Marcela no acostumbraba fisgonear en el celular de su esposo, pero aquella mañana lluviosa en Santiago de Chile, decidió identificar a qué números había marcado.
Había un teléfono recurrente, pero en la opción de llamadas recibidas, aparecían los mismos dígitos.
Miró furtivamente en dirección a la ducha. Como siempre, Carlos cantaba mientras se afeitaba con la misma dedicación de quien de un relojero suizo. Así que aplicó “Repetir” y automáticamente se marcó el último número.
Al otro lado de la línea alguien con voz melosa respondió: “Aló, amor. ¿Ya estás fuera de casa? ¿Podemos hablar?...Aló, háblame mi vida… Alo…”Marcela sintió que el mundo se hundía bajo sus pies. ¡Su marido, en quien tanto confiaba, tenía una amante!
Abrió furiosa la puerta del baño y le gritó con toda la fuerza que pudo:
— Explícame, ¿quién es la mujer que respondió al teléfono cuando marqué desde tu celular?....— Él se quedó mirándola.

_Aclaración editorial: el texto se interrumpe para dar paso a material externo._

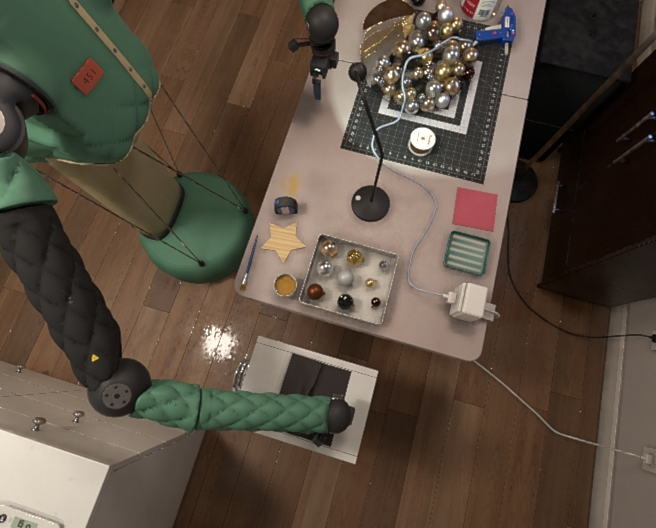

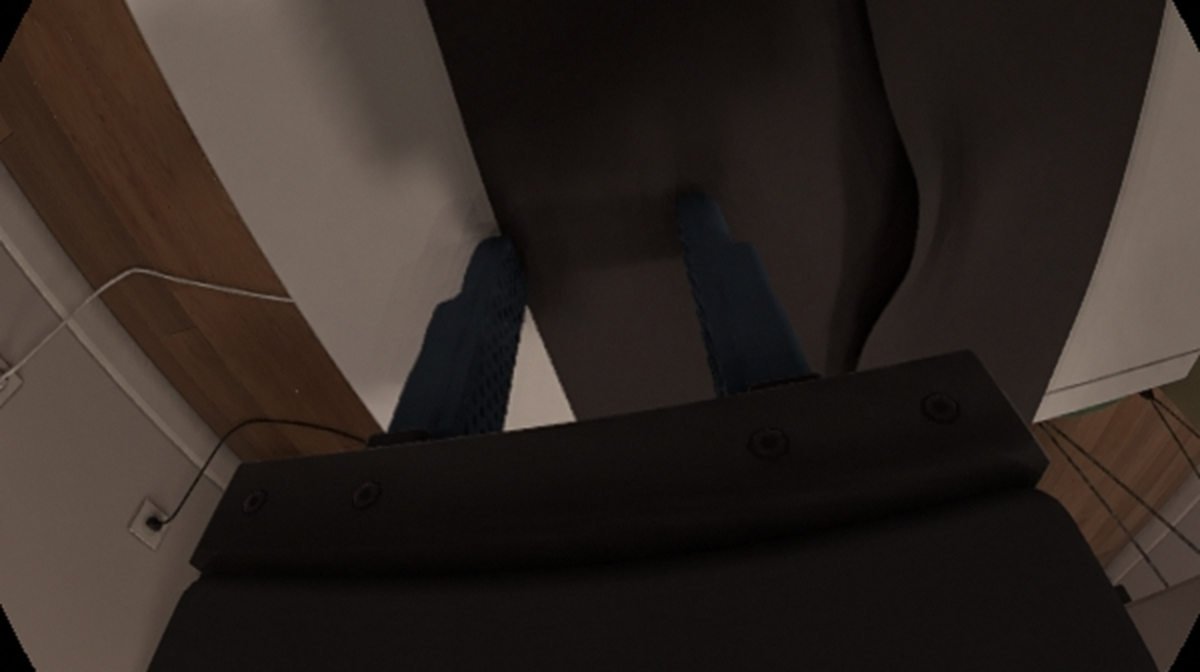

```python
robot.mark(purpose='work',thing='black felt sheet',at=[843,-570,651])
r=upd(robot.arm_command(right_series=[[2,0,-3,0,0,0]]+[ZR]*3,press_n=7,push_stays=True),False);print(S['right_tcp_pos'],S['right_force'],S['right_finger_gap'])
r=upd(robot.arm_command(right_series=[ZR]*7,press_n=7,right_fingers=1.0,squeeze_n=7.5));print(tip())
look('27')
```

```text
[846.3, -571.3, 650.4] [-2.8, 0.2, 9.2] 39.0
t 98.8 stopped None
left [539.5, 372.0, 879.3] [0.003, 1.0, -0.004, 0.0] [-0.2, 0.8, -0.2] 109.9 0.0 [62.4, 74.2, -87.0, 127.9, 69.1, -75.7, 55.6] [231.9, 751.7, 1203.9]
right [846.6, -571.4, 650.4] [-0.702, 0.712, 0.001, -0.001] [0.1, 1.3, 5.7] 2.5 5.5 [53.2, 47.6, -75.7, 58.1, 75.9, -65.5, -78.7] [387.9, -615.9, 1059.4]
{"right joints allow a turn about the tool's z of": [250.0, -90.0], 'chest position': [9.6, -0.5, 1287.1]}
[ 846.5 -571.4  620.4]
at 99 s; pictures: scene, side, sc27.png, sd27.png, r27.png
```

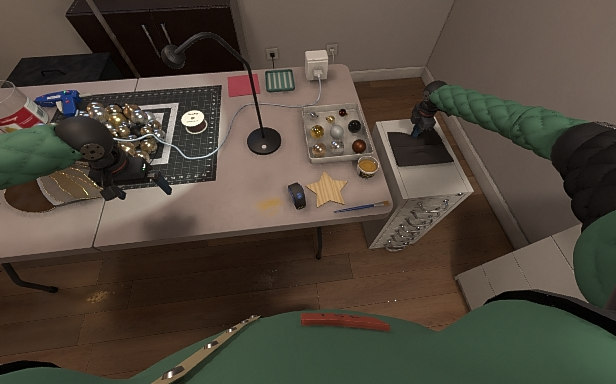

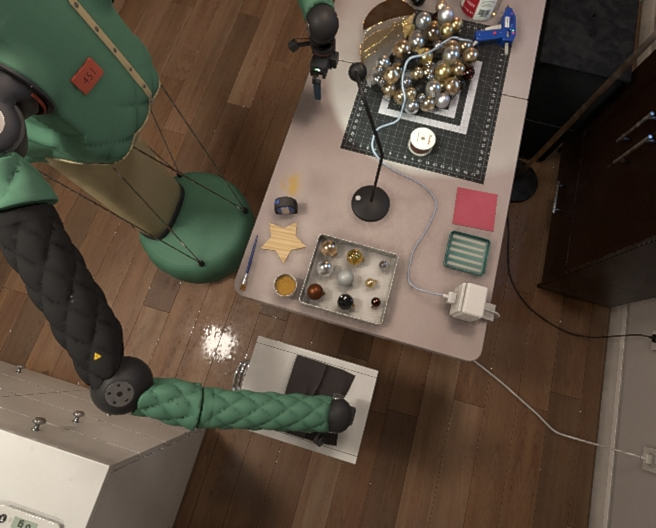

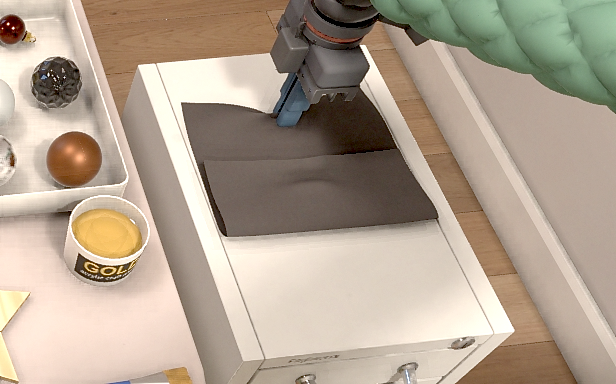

No esperaba que aquello ocurriera. Dejó la afeitadora a un lado. No sabía qué responder y sólo se atrevió a musitar:
— No debiste andar husmeando en mis cosas… — -, se quejó.
Ella salió llorando. No quiso escucharlo cuando le dijo que era solo una aventura y que allí mismo, incluso delante de ella si lo prefería, cortaría la relación.
En la tarde, cuando regresó del trabajo, no encontró ninguna de las pertenencias de Marcela.
Pasaron tres meses antes que pudieran tener un nuevo contacto. Ella guardaba resentimiento y después de una tarde, en la que dialogaron, discutieron y por momentos conciliaron, coincidieron en la necesidad de volver juntos “para intentarlo de nuevo”.
No resultó fácil para Marcela perdonar la infidelidad de su cónyuge. Sin embargo un día pudo compartir con algunas amistades que su matrimonio había reiniciado el curso de siempre. “Por fin, pude perdonarlo….”
¿Quién dijo que perdonar era fácil?
Sí, me pregunto, ¿Quién dijo que era fácil perdonar a quien te causa daño? Todos, en algún momento de nuestra vida, hemos enfrentado el terrible dolor que se experimenta a nivel emocional cuando alguien nos traiciona, habla en contra de nosotros, hiere nuestra confianza o nos causa daño de alguna manera.
La rabia inunda nuestro corazón. Nos parece que perdonar resulta imposible.
“Es un asunto de los que no tienen dignidad”, gritaba furibunda una vecina cuando su esposo le pidió que le perdonara por una noche de farra con unos amigos.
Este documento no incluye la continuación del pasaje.